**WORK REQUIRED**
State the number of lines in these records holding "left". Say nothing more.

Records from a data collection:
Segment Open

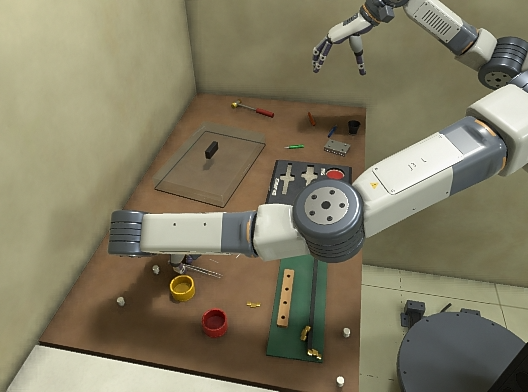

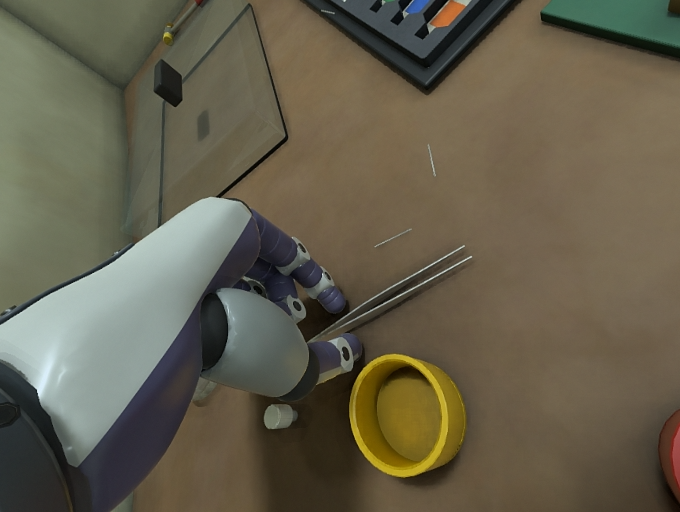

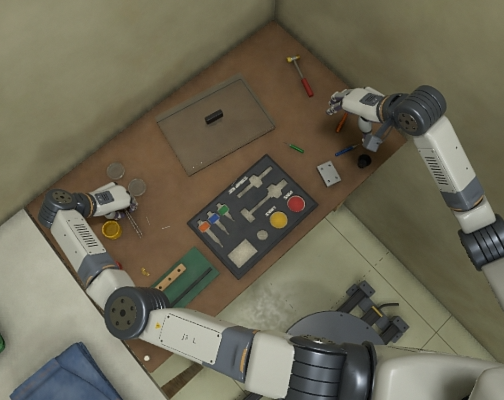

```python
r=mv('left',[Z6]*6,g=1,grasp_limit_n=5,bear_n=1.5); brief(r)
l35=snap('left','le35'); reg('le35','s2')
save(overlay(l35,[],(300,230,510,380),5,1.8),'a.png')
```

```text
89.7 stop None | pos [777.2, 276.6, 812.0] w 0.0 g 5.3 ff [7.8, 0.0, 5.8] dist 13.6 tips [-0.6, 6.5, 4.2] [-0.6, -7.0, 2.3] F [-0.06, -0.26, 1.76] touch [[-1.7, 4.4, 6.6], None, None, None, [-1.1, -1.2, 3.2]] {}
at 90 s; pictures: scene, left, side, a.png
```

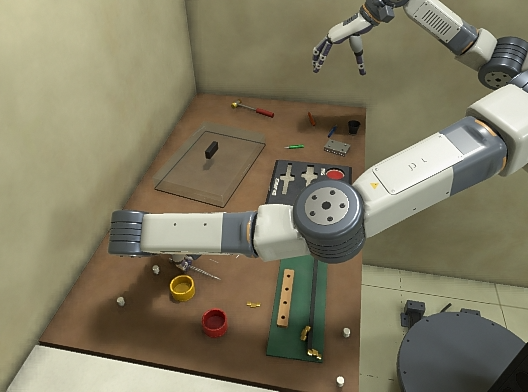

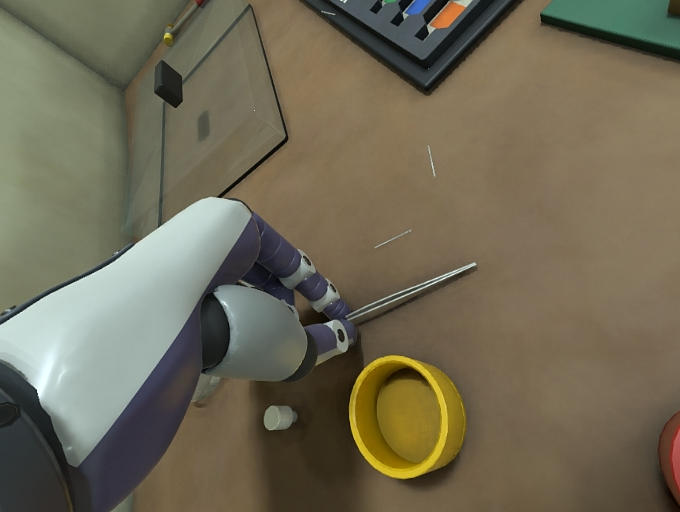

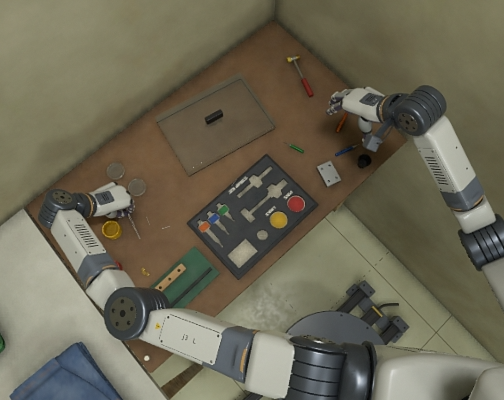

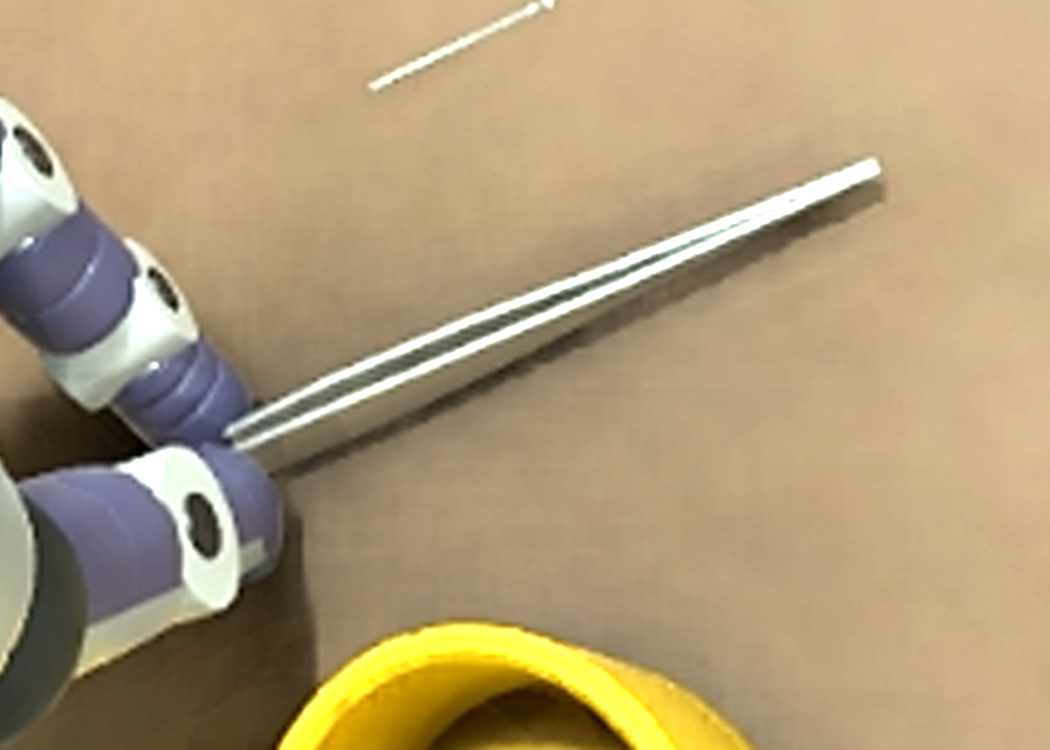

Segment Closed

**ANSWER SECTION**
3